If there is anything that bloggers Addams and Daggins like to do, it's identify people that we find offensive and sway people to join our opinions with our well founded arguments (law school, here we come)

In light of the oscars approaching, there are a few things that can always be counted on:
The host will make awkward, ill-timed jokes
The gay men interviewing on the red carpet will offend the celebreties (a la Isaac Mizrahi and Scarlett Johansson's boob)
Meryl Streep will be nominated for some absurd role

Though Meryl has had a successful career and is certainly more talented than stars like Megan Fox (sorry boys) and Mariah Carey, the accolates she recieves are far too excessive. If anyone has ever seen her in more than one of her movies, you can see some common threads. Meryl loves to stretch a little and take rolls where she can flaunt her acting chops. By this I mean that she finds a way to include a goofy accent in nearly EVERY role. Her performances are so overstylized and cartoonish that I can't watch them without getting distracted (read "want to slap her") Sophie's Choice is almost unbearable beacuse of her terrible broken English, In Julie and Julia she was nominated for the Oscar with an arguably worse performance than Dan Aykroyd on SNL. Even in The The Deer Hunter, Meryl finds a way to make a working class woman from Pennsylvania sound like an extra in the movie Fargo.

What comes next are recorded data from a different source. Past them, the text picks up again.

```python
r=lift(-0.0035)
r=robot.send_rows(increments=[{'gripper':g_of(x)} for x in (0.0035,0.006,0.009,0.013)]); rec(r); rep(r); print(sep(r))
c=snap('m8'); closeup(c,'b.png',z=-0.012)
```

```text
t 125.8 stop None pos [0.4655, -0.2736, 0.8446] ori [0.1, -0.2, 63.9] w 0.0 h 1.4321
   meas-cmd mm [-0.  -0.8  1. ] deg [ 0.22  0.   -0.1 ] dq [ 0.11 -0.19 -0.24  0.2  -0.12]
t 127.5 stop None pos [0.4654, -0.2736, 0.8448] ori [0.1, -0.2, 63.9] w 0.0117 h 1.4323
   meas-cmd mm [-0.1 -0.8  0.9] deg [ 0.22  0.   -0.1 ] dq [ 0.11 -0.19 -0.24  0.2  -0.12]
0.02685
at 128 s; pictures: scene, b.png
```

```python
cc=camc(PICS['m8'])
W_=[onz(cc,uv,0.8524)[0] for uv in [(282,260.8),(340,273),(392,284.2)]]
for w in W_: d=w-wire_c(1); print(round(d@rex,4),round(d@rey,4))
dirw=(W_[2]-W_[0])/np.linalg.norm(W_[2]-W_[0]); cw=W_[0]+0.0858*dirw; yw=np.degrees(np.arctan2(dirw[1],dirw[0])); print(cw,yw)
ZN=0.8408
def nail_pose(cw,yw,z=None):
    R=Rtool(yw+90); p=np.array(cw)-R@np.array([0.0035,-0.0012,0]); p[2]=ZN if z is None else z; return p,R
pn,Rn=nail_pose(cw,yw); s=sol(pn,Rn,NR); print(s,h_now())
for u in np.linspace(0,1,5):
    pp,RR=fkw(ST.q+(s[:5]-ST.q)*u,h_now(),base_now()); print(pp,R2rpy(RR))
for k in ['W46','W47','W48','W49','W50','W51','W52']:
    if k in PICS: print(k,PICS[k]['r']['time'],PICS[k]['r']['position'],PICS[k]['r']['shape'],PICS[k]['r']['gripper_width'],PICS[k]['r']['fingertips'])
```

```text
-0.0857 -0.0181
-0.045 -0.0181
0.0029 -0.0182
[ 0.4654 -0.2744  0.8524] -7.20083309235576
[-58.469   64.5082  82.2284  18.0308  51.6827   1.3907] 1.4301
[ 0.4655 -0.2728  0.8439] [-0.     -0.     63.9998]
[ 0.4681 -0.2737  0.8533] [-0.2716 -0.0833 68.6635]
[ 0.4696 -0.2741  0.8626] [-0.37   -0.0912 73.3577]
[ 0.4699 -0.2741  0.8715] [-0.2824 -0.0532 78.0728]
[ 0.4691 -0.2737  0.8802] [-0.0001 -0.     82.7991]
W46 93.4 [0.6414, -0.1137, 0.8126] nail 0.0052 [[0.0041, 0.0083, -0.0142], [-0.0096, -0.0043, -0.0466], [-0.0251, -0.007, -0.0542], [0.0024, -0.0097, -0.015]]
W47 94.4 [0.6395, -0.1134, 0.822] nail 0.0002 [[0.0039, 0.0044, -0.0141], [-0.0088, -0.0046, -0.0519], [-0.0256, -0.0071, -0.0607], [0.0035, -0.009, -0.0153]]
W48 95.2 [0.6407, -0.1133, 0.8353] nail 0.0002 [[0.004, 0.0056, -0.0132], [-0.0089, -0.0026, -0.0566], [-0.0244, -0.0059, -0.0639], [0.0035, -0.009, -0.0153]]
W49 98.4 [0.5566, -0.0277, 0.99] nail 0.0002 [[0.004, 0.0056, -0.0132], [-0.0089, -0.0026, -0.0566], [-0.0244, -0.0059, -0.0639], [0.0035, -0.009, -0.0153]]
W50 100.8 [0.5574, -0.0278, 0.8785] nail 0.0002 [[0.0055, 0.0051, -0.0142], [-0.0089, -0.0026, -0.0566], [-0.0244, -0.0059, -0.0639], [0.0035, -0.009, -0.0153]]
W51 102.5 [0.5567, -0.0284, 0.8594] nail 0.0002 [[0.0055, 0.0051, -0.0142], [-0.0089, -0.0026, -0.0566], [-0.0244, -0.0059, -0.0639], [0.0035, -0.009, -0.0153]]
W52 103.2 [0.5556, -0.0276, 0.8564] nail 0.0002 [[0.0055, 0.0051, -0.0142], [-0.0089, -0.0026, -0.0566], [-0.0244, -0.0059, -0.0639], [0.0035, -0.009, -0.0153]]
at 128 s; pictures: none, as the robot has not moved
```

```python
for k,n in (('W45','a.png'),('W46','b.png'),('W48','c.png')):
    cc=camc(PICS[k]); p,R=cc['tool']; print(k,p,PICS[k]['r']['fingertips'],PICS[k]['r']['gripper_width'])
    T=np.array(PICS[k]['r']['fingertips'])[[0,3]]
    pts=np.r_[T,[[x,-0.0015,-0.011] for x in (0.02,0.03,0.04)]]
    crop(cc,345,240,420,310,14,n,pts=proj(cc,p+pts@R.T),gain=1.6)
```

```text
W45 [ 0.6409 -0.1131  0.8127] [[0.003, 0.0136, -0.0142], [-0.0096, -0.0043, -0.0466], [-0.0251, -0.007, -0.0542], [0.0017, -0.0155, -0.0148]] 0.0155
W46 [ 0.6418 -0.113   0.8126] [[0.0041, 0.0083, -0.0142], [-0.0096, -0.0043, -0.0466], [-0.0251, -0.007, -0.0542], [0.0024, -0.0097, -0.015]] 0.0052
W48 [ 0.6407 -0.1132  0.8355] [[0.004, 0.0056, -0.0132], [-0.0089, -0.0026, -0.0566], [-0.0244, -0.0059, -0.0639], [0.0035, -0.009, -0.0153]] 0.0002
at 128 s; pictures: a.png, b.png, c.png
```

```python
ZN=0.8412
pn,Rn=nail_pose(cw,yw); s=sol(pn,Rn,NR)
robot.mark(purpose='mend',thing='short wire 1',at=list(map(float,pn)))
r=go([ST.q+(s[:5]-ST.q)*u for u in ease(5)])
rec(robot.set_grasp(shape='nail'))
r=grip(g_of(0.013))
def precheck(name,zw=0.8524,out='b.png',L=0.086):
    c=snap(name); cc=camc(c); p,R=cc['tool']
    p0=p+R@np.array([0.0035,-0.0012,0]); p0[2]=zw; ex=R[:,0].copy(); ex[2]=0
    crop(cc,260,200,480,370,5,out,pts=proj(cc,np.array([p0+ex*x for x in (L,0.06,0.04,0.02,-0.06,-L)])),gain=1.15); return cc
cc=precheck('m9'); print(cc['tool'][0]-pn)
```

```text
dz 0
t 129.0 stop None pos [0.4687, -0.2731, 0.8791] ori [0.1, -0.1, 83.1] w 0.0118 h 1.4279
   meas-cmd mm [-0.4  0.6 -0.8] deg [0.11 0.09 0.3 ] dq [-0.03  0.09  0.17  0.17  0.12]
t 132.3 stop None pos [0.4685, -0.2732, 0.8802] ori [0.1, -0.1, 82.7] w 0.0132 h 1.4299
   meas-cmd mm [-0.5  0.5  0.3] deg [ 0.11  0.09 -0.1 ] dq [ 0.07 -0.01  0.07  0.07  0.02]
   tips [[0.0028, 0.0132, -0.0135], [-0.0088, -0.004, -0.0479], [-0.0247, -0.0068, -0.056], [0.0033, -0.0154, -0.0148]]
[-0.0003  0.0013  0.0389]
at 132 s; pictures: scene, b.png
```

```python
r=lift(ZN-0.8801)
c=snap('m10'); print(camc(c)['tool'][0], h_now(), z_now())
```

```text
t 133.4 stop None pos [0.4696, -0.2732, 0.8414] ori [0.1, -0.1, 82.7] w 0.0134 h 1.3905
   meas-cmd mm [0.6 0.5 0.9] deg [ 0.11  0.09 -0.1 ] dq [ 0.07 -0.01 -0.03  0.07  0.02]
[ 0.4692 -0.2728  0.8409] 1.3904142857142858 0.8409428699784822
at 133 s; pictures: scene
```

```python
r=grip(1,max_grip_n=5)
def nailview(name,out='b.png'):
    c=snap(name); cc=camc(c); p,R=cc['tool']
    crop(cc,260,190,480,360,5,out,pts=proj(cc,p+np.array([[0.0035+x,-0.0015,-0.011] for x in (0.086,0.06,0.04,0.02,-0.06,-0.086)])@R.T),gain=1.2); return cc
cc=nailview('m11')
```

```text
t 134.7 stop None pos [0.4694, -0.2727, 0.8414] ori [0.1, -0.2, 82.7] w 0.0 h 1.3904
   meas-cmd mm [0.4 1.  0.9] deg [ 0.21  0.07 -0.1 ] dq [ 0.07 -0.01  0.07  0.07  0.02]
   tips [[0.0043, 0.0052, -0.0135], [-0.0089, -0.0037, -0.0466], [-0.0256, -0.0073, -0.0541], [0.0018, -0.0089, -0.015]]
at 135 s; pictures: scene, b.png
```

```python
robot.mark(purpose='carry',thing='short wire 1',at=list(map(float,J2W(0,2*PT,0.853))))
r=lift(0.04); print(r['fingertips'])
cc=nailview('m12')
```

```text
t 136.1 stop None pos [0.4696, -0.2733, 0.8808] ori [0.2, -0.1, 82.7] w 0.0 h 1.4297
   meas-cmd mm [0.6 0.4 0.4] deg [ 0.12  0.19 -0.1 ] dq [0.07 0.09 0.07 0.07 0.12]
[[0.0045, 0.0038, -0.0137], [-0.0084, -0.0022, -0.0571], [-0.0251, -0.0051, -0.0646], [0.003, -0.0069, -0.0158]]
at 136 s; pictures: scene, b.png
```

The worst part is, many people can't see through these "scenery-chewing" performances. As everyone cracks jokes about her 16 nominations and her status as the greatest of our time, Meryl merely throws her head back in laughter or makes a face saying "who, me?" Please. She cannot hold a candle to past greats like Katharine Hepburn and Liz Taylor, or even current stars like Kate Winslet and Hilary Swank (who, by the way, has the same number of W's as "the greatest of all time")

In short. NONE OF THESE are amusing!